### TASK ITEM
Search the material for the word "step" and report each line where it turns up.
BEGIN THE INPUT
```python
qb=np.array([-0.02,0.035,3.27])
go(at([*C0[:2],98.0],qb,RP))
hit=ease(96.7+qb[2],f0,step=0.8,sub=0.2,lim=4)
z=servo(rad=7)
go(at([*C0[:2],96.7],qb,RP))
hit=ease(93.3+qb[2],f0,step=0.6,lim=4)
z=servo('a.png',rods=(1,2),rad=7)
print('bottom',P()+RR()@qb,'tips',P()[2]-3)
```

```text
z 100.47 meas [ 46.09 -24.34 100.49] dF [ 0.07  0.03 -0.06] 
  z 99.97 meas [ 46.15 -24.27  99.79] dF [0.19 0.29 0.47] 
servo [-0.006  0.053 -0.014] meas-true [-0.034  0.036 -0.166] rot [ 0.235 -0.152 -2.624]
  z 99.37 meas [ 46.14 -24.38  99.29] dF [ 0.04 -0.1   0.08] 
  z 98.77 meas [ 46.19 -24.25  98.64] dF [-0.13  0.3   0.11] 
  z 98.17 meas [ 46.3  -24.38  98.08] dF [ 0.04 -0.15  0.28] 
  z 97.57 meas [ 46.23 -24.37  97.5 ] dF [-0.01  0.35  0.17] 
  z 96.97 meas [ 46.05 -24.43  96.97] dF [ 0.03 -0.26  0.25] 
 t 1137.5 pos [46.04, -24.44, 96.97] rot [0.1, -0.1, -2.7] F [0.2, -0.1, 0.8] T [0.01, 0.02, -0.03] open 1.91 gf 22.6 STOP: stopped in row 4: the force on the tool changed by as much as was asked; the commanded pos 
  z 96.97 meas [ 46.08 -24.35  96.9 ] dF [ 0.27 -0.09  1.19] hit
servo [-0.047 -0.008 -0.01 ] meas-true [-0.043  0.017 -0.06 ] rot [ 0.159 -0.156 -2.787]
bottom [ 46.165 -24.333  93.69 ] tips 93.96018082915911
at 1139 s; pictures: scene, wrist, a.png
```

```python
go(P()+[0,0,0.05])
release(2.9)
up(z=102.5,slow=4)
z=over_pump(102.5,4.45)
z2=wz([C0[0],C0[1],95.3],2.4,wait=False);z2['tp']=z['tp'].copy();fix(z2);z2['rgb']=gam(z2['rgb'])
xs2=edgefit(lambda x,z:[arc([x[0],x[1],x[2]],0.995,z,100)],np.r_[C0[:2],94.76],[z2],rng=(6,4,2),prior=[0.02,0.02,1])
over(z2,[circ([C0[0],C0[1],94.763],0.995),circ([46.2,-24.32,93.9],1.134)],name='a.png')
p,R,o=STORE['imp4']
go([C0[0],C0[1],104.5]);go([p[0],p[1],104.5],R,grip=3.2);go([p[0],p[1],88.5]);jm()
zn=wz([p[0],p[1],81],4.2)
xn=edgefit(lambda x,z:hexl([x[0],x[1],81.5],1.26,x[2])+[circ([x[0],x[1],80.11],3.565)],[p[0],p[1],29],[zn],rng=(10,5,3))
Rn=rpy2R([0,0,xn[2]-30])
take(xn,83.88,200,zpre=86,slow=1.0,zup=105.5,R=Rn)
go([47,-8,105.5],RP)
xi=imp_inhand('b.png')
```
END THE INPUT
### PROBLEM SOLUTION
hit=ease(96.7+qb[2],f0,step=0.8,sub=0.2,lim=4)
hit=ease(93.3+qb[2],f0,step=0.6,lim=4)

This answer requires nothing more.